Press Release
November 9, 2006
FOR MORE INFORMATION:
Contact Jerry Carey
Phone: (856) 566-6171
careyge@umdnj.edu
UMDNJ Researchers to Recruit 10,000 New Jersey Residents for Studies on Aging
STRATFORD—What does it mean to age successfully?
On November 6, the New Jersey Institute for Successful Aging (NJISA) at the UMDNJ-School of Osteopathic Medicine launched a unique, statewide project to help researchers find the answer to that question. Called ORANJ BOWL (Ongoing Research on Aging in New Jersey: Bettering Opportunities for Well Living), it is an ambitious, multi-year program that will track the health, lifestyle and well being of more than 10,000 New Jersey residents who are between 50 and 74 years old.
"ORANJ BOWL is the first longitudinal health study in America to study middle-aged and older participants annually over many years," said Dr. Rachel Pruchno, director of Research at NJISA. "Our first goal is to learn about the causal pathways that determine who ages successfully. At the same time, we’ll also focus on identifying and understanding the differences that might exist between groups."
Along with the longitudinal study, ORANJ BOWL will also be a research panel, a large collection of individuals who can be sorted on the basis of their shared personal or health characteristics. Individuals who agree to join ORANJ BOWL participate in a telephone interview that lasts approximately one hour. During this survey interview, participants are asked questions on a wide variety of measures common to aging research, such as physical health, emotional health, social and family support, attitudes toward aging, health-related behaviors and lifestyle, and financial and demographic information. Each year, a similar follow-up assessment interview will take place.

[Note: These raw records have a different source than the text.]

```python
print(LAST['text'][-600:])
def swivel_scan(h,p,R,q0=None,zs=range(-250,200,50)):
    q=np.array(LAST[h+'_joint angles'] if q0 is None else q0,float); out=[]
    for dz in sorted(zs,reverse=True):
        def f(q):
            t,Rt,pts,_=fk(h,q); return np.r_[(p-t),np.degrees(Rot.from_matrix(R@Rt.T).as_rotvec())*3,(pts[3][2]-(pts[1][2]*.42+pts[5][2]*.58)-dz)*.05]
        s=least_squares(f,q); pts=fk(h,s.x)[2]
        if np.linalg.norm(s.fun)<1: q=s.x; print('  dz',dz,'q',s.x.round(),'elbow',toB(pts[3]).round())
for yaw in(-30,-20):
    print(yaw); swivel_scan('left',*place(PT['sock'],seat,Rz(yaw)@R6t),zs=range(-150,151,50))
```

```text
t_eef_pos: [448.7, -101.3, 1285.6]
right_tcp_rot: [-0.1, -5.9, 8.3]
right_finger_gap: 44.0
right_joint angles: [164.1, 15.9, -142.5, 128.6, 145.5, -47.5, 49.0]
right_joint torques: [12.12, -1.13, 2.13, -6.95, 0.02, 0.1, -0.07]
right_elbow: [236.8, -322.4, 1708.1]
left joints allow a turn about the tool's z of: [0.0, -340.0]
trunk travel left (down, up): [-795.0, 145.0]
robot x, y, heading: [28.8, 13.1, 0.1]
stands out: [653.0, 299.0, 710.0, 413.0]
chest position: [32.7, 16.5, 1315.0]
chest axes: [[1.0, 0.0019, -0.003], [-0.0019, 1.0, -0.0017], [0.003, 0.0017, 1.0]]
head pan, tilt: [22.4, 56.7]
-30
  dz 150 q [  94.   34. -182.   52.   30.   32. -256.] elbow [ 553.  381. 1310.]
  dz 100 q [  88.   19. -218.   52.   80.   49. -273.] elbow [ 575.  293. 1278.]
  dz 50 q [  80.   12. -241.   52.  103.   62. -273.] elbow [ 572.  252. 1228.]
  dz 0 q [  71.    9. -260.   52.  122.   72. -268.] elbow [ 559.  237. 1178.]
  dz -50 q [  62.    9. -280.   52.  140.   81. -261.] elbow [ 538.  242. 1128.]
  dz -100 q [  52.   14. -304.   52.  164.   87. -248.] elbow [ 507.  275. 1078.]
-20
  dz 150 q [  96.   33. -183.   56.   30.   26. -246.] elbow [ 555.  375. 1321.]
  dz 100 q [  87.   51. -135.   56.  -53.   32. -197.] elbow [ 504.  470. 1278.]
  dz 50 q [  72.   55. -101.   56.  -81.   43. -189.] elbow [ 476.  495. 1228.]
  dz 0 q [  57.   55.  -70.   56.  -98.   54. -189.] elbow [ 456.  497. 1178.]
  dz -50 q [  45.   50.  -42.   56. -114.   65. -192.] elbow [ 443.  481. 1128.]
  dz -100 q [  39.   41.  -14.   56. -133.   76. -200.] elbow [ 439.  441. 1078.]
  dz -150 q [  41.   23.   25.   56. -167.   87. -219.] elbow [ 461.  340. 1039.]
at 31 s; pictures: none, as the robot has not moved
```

These interviews alone will combine to form a rich resource of information on aging. Researchers at UMDNJ and throughout the world will be able to mine this existing ORANJ BOWL data or work through the ORANJ BOWL researchers to invite participants to volunteer for additional research studies.

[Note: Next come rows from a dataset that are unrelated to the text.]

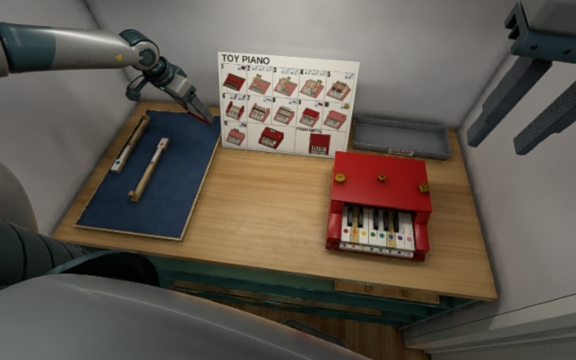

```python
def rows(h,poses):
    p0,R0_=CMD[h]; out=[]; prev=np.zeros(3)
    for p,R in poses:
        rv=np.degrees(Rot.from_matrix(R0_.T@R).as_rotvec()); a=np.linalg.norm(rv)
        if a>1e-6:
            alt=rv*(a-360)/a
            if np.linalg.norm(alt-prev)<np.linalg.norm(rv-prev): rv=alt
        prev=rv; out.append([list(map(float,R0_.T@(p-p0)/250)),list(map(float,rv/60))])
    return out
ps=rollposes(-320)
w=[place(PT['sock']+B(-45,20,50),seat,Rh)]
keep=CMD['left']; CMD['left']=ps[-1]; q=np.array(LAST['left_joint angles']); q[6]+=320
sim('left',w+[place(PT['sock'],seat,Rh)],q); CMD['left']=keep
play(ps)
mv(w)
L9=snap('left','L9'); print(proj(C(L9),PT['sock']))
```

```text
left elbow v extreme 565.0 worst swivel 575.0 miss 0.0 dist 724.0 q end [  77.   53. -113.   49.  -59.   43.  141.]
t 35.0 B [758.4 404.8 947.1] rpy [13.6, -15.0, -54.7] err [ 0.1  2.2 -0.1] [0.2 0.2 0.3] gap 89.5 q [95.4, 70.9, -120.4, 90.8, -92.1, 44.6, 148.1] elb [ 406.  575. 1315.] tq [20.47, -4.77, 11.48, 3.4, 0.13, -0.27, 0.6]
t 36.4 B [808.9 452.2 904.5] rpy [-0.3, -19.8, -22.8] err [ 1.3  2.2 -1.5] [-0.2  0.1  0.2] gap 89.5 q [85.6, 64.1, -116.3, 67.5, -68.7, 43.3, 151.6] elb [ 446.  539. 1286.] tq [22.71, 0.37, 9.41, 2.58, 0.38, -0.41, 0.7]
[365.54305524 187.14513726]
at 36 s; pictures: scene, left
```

"ORANJ BOWL is a constantly evolving data repository that will revolutionize how aging research is done," said Dr. Jonathan Brill, general manager of the ORANJ BOWL Research Program at NJISA. "Typically, more than half the budget of research projects goes for recruiting suitable subjects. ORANJ BOWL spreads that expense over many studies, dramatically reducing the cost. For example, if a research team wants to study women between 60 and 64 who smoke cigarettes, own a dog, have health insurance and take daily vitamins, we will probably be able to identify a usefully large, statistically representative sample from our ORANJ BOWL panel."
ORANJ BOWL participants are being recruited by telephone outreach from the NJISA Research Call Center, a new state-of-the-art facility on the Stratford campus. Households throughout New Jersey are selected for contact using New Jersey telephone numbers randomly generated by computers. This procedure ensures that the results can be generalized and are statistically representative of all community-dwelling New Jersey residents between 50 and 74 years of age. Recruitment efforts will alternate among five, predetermined regions in New Jersey, with each region representing approximately 20 percent of the state’s population. The first region will include Mercer, Hunterdon, Somerset, Warren, Morris and Sussex counties.
To schedule an interview with Dr. Pruchno or Dr. Brill, please contact Jerry Carey, UMDNJ News Service, at (856) 566-6171 or at (973) 972-3000.
UMDNJ is the nations largest free-standing public health sciences university with more than 5,500 students attending the state's three medical schools, its only dental school, a graduate school of biomedical sciences, a school of health related professions, a school of nursing and its only school of public health, on five campuses. Last year, there were more than two million patient visits to UMDNJ facilities and faculty at campuses in Newark, New Brunswick/Piscataway, Scotch Plains, Camden and Stratford. UMDNJ operates University Hospital, a Level I Trauma Center in Newark, and University Behavioral HealthCare, a mental health and addiction services network.